If we think back on our progression through the course thus far, we began by studying individual pitches, then combined those pitches into intervals, and then assembled those intervals sequentially and simultaneously to create melodies and chords respectively. Next, we studied a simplified version of counterpoint in order to examine how the combined vertical and horizontal aspects of music interact to create basic tonality. While counterpoint provides a framework for understanding harmony, it is primarily a study of how the horizontal aspect of music, melody, combines and implies harmony; it does not establish the vertical aspect of music, harmony, as a standalone concept.
Therefore, we can use a simple counterpoint exercise to begin determining how harmony functions, because harmony is defined by the melodic tendencies of certain pitches within a diatonic scale.
Each measure of the next example implies the same two harmonies repeatedly–one on the first half note and the second on the second half note.
All of the two-voice progressions in the example imply harmonies of V moving to I in the key of C major, although you could make the argument that some of the implied harmonies are actually viio instead of V7. The bass movement of the first three measures highlights V moving to I, but even once the bass movement changes, you should still hear the same progression of tension and release.

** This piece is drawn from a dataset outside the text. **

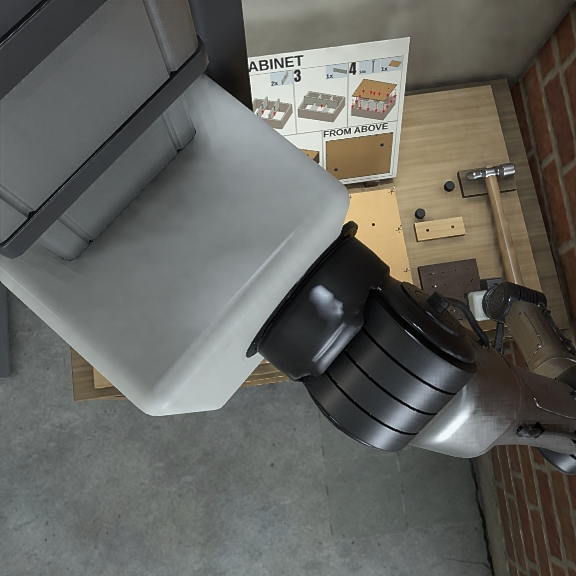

From this, we may conclude that two voices–in this case a soprano line and a bass line–are enough to imply tonality. Furthermore, we can observe that the pitches within a V7 chord pull toward resolving to the pitches of the I chord. One chord is stable and final, while the other wants to resolve to the stable and final chord.
This is harmonic function. A chord’s function is a way of describing how it works within the context of tonal music.
In diatonic music, there are three basic categories of harmonic function: tonic, dominant, and pre-dominant.
You may be tempted to make some definitive conclusions about voice-leading from looking at these examples–such as ti
resolving to do
, or fa
resolving to mi
–but be careful not to over-generalize with these ideas. If you make the assumption that ti
always resolves to do
without considering the context, you will make errors in situations where ti
is not part of a dominant function. We will explore the true nature of tendency tones and their resolution in the next unit.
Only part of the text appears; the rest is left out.